The particle size distribution of the obtained amorphous microparticles is shown in FIG. 2 together with the particle size distribution of the particles at each treatment stage.

Example 2 Fe powder (average particle size 5 μm) and Zr powder (average particle size 4
0 μm) at a ratio of 1:1 (weight ratio), mechanical alloying was performed in the same manner as in Example 1, and the relationship between particle size and processing time at cumulative percentages of 50% and 10% was determined. The results are shown in Figure 3.

From Figures 2 and 3, it can be seen that all mechanically alloyed powders follow a log-normal distribution, and when oxide dispersion and atomization are performed, the slope of the straight line becomes steeper and the particle size distribution changes to a sharper one. I understand. At the same time, the median particle size was rapidly reduced by these treatments, and micron-sized powder was obtained even with this viscous alloy system.

Furthermore, when we examined the state of the Fe-Zr mechanical alloying powder before and after dispersing Y203 particles using a scanning tau microscope, we found that particle aggregation before dispersion of Y2O3 particles was almost non-existent after dispersion of Y2O3 particles. I couldn't put in 1.

From these results, it is clear that due to the immersion of oxide particles and the atomization treatment, the particle size of the obtained particles becomes significantly smaller as the grinding time increases.

Example 3 The Ni-Zr based nuclear alloy particles obtained in Example 1 (prior to dispersion of Y203 particles) were examined for thermal stability such as vitrification transition using a differential scanning calorimeter.

FIG. 4 shows a DSC (differential scanning calorimeter) curve.

From Figure 4, a gradual exothermic reaction due to structural relaxation of the irreversible process of the amorphous phase is observed from around 110°C.
After the endothermic reaction accompanying the glass transition at about 450°C, a large exothermic reaction due to crystallization is observed. The crystallization behavior of this mechanically alloyed powder is almost the same as that of a quenched ribbon specimen of an amorphous NiZr alloy that has been conventionally measured by DSC. Similar results were obtained for particles after dispersion of Y2O3 particles.
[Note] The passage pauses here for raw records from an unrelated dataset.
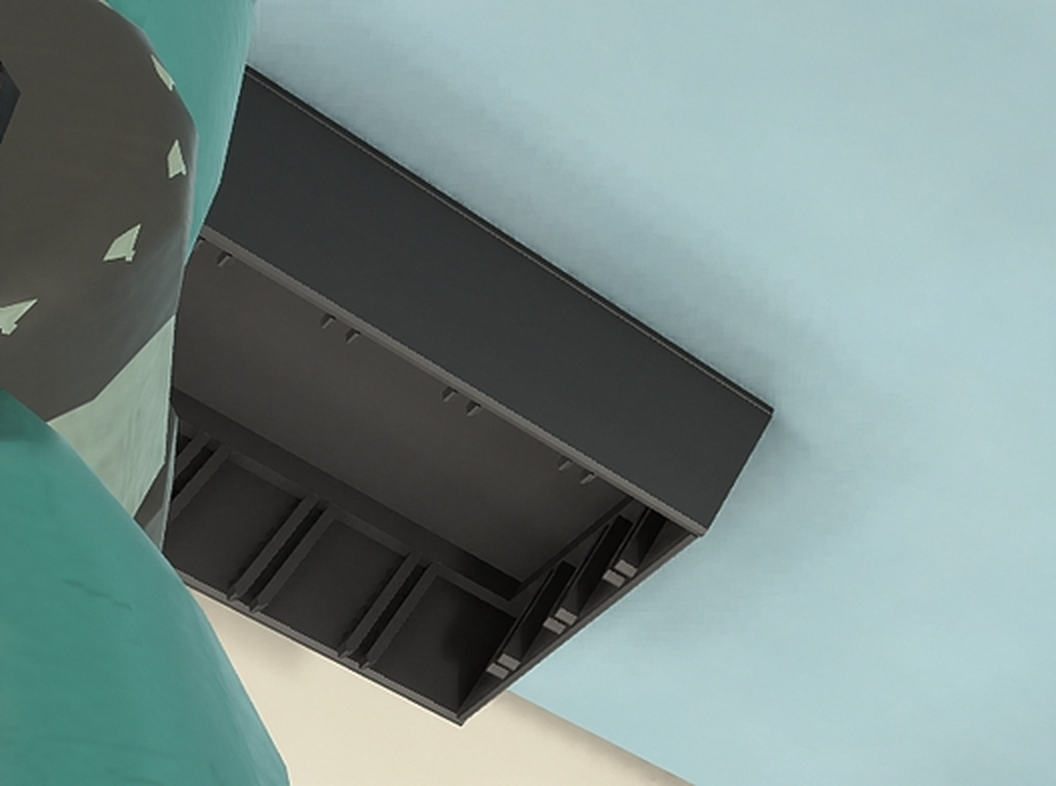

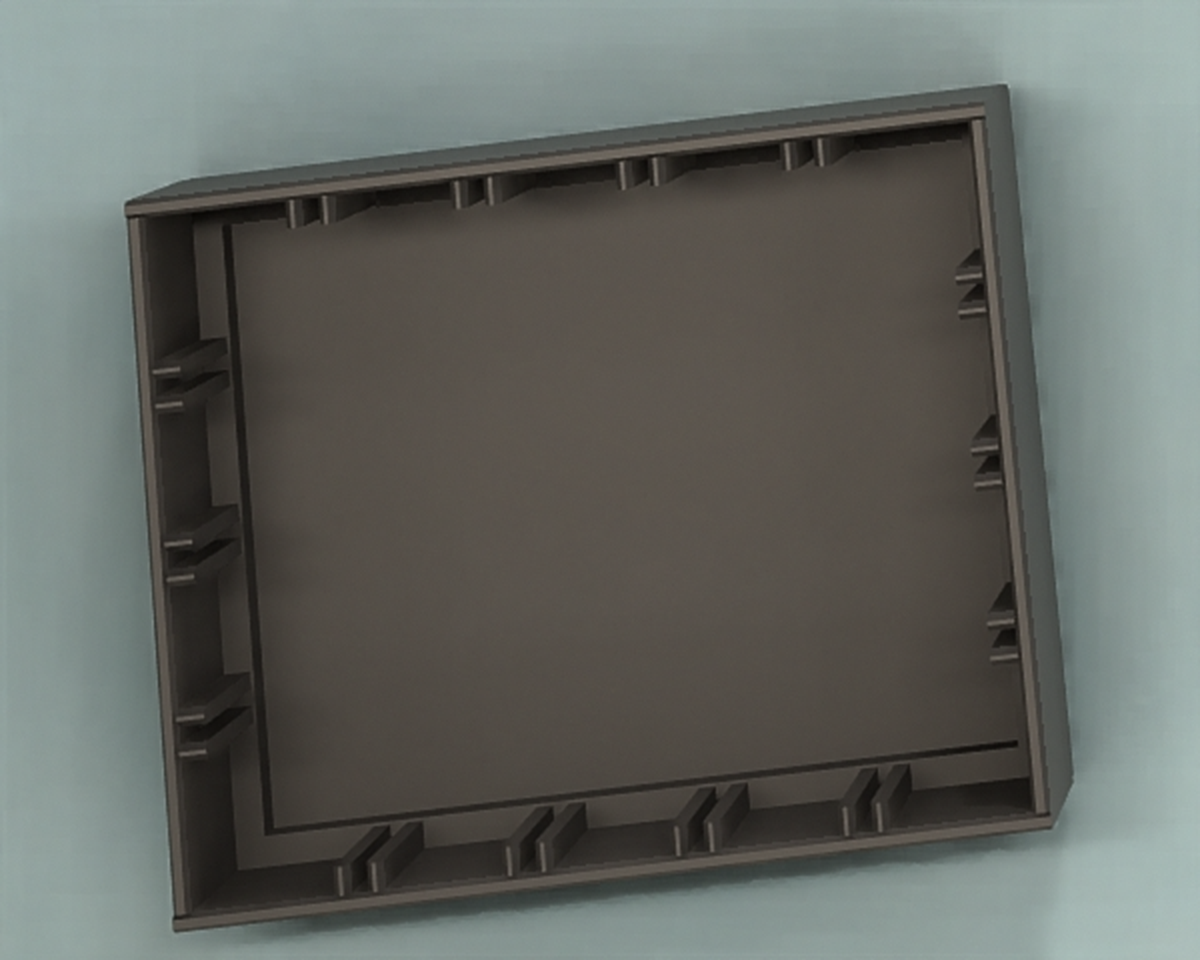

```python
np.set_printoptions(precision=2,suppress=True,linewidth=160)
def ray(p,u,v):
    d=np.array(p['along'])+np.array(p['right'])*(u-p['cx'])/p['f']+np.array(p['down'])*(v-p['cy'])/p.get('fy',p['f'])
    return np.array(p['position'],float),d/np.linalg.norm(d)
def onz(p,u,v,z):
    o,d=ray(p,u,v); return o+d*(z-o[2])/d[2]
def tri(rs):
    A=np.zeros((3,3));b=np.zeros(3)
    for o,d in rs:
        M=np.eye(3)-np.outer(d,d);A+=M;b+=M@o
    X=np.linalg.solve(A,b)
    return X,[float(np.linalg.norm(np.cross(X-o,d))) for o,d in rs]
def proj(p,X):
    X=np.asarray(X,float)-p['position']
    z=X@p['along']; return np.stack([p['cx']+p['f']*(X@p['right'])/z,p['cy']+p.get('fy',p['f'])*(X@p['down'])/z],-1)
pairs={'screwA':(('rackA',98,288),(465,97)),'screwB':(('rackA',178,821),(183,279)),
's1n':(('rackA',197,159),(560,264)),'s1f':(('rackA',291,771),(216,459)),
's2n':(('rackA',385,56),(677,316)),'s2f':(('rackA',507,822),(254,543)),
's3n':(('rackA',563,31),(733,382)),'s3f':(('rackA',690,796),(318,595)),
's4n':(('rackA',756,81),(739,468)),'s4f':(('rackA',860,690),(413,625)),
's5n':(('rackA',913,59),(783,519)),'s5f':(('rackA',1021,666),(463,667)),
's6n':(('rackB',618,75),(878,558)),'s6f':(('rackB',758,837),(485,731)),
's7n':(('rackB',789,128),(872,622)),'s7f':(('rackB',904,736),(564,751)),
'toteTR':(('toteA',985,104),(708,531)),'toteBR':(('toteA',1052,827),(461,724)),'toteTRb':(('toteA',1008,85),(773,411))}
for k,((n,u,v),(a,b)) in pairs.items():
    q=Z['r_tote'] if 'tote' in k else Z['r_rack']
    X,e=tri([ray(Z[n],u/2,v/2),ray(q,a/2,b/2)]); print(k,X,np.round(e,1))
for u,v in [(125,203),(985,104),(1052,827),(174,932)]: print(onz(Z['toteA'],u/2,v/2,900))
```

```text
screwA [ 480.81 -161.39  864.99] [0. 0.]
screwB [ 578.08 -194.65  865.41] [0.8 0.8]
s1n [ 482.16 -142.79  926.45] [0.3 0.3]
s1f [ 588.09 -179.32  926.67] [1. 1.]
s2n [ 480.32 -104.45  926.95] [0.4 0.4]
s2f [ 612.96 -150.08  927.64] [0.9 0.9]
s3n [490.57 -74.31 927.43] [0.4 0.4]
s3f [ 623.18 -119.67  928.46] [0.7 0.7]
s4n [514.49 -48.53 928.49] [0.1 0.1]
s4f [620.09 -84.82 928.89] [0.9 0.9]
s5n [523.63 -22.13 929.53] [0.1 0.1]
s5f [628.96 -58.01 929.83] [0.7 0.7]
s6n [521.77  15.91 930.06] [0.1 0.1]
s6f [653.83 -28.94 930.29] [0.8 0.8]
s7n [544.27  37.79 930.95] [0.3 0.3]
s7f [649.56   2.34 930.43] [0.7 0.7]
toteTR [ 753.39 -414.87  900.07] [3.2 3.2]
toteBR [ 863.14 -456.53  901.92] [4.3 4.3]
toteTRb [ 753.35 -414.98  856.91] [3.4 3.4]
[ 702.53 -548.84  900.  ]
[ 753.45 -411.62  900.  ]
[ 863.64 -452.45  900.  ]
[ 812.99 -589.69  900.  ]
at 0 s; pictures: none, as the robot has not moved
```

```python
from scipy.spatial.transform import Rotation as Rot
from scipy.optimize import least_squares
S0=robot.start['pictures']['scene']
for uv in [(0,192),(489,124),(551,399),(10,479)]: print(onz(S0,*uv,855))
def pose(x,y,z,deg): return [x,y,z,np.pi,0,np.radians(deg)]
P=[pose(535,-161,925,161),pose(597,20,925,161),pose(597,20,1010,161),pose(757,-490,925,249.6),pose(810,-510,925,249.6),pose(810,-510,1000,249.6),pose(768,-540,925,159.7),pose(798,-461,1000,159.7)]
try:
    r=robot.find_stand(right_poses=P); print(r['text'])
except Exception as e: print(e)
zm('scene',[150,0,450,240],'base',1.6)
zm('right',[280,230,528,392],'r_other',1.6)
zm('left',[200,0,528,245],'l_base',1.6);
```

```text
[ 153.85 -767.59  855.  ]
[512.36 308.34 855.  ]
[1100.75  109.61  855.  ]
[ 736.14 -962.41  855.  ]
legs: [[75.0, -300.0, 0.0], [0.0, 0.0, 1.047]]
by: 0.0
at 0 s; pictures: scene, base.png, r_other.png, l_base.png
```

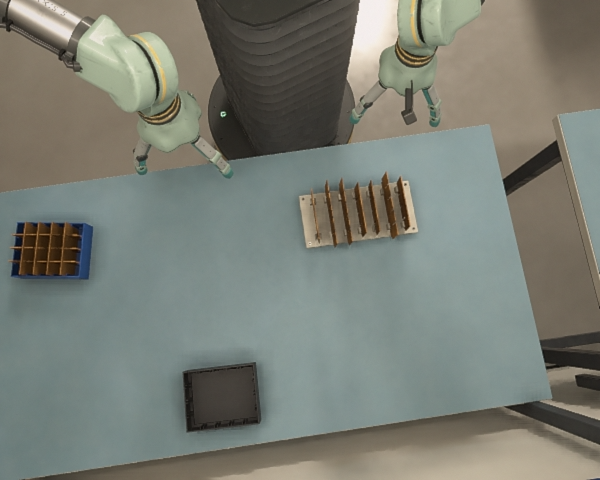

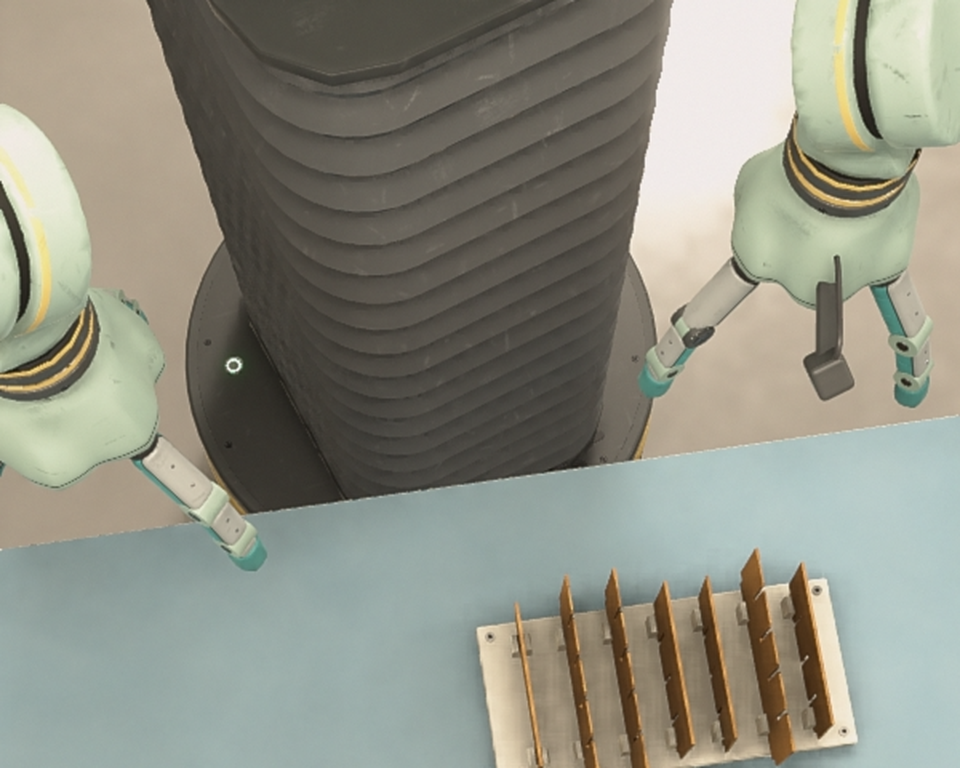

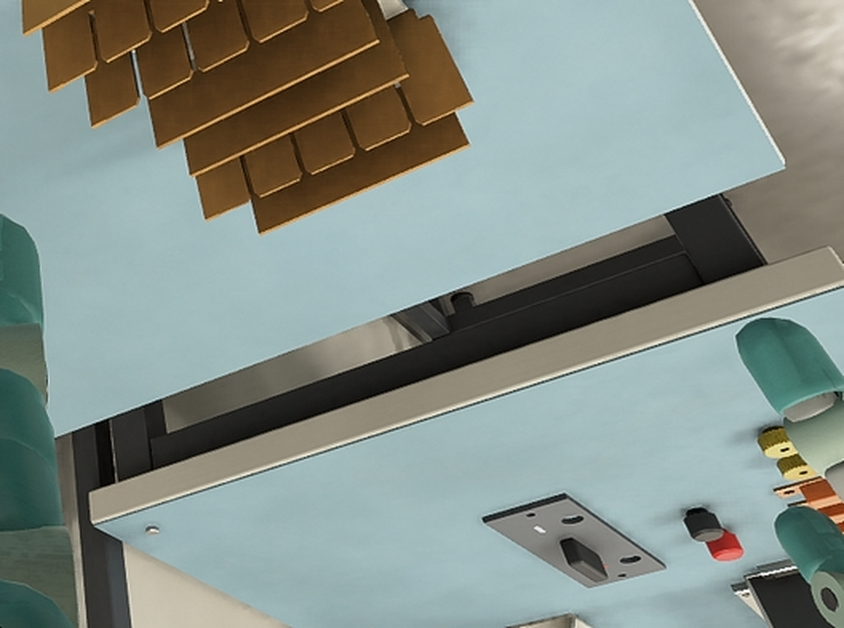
[Effects of the Invention] As detailed above, the method for producing amorphous microparticles of the present invention is to produce microparticles of amorphous alloy with a specific composition by mechanical alloying using a high-speed ball mill, and the particle size Extremely fine amorphous particles of 5 μm or less, particularly 1 μm or less, can be easily and efficiently produced.

Therefore, according to the present invention, the field of application of amorphous alloys can be expanded, which is extremely advantageous industrially.

[Brief explanation of the drawing]

Fig. 1 is a diagram showing the X-ray diffraction pattern of the Ni-Zr mechanically alloyed particles obtained in Example 1, and Fig. 2 is a graph showing the particle size distribution of the particles at each processing stage obtained in Example 1. , FIG. 3 is a diagram showing the relationship between particle size and processing time of Fe-Zr particles obtained in Example 2, and FIG. 4 is a diagram showing the relationship between the particle size and processing time of Fe-Zr particles obtained in Example 2.
FIG. 2 is a diagram showing a DSC curve obtained in FIG. Agent Patent Attorney Tsuyoshi Shigeno Ni-Zr □ 2e, degree Figure 2 Particle size (, um) Figure 3 Figure 4

Claims (3)

[Claims] (1) One or more of Co, Ni and Fe and Ti
, Ti, Nb and Zr by rotating and pulverizing powder of metal and/or alloy with one or more of Nb and Zr in a high-speed ball mill with the addition of ceramic particles.
One or more selected from the group consisting of 5 to 85% by weight of one or more selected from the group consisting of r, and 0.1 to 40% by weight of ceramic, with the remainder substantially consisting of Co, Ni and Fe. Or a method for producing amorphous microparticles, which comprises producing amorphous microparticles made of an alloy of two or more types. (2) The method according to claim 1, wherein the ceramic particles are metal oxides. (3) The method according to claim 1, wherein the ceramic particles are nitride or carbide.